Invece succede il contrario, per due motivi:

- innanzitutto la Chiesa giudica e giudicherà le cose della storia, poiché essa è presente nel mondo portando l'esperienza, e dunque il punto di vista, di un popolo, di una parte, di una realtà sociologicamente rilevabile - «un'entità etnica sui generis», come ripeté accorato Paolo VI nel luglio del '75 -, investita da una forza dall'Alto, cioè dall'avvenimento di Cristo morto e risorto;

- in secondo luogo, ed è ciò che maggiormente "infastidisce", i fattori che muovono tale esperienza e i giudizi che essa genera non sono ultimamente riconducibili ai criteri che usano tutti gli altri "partiti": non v'è innanzitutto calcolo di tornaconto politico e sociale, non v'è strategia per il raggiungimento di un'egemonia nella società, non v'è nemmeno la preoccupazione di essere à la page, ovvero la ricerca del consenso. Il primo fattore che muove l'azione della Chiesa nel mondo è l'obbedienza a Cristo presente nel suo Corpo misterioso, l'immedesimazione - che è una conversione - con il Suo stesso "incredibile" amore per l'uomo e per la sua storia.

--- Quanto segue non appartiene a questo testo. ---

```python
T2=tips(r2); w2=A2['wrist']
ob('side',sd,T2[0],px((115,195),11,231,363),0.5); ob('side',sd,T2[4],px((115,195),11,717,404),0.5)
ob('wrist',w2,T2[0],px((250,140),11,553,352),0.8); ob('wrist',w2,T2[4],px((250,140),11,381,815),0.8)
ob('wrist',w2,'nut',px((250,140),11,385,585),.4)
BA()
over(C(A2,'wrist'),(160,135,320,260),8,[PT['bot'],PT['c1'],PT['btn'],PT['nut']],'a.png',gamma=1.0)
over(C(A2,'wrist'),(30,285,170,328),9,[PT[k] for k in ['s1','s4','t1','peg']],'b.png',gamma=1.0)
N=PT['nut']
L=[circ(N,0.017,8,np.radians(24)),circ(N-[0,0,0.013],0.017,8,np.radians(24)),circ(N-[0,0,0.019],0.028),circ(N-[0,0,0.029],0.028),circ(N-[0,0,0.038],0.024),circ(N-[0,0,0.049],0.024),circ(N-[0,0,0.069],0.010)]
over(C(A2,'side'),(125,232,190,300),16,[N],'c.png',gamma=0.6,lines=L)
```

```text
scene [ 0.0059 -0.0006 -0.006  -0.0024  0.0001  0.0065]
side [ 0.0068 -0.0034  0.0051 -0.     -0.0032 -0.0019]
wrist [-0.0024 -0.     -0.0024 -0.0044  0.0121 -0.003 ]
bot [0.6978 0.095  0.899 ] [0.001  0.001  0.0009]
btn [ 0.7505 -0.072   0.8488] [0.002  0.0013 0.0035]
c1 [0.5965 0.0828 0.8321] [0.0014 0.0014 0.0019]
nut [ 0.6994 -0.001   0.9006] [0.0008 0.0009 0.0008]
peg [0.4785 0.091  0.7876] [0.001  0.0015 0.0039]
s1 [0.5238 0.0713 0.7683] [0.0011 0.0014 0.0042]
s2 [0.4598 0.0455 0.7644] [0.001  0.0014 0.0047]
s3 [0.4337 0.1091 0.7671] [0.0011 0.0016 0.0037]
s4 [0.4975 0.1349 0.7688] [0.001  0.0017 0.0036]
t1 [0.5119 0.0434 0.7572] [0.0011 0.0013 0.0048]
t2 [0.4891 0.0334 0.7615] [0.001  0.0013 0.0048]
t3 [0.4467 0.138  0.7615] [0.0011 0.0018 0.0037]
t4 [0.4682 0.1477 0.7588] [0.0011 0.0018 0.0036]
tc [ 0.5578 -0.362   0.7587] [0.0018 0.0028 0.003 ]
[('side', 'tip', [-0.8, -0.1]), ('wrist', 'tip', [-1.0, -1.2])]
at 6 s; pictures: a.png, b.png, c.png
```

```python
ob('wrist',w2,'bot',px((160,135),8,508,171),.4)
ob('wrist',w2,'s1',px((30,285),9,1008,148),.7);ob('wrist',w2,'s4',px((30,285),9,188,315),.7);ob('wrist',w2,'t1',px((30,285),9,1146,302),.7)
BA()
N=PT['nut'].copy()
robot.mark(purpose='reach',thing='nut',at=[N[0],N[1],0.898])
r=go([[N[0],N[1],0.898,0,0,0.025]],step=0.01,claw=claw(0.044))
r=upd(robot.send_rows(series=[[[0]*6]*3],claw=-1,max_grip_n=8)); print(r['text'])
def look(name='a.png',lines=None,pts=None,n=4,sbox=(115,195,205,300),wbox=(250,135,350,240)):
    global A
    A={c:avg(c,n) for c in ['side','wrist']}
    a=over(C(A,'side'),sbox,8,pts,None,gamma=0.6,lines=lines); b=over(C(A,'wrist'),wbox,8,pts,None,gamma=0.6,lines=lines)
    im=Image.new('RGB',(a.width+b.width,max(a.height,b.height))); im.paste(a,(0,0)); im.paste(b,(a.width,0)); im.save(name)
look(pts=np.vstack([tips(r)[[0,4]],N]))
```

Una sola, infatti, è la preoccupazione della Chiesa nel suo movimento tra gli affari del mondo: che gli uomini non offrano il loro cuore e la loro ragione a falsi dei, vale a dire che la libertà e il valore della persona non siano sacrificati sull'altare di idoli oggi tanto dominanti quanto sfuggenti, come la moda e la pretesa di potere assoluto dello Stato. Quando tale conversione è viva negli uomini della Chiesa, essi si trovano necessariamente, anche senza volerlo e senza dover chiedere il permesso a nessuno, a giudicare e a spendersi con generosità per il bene di tutti.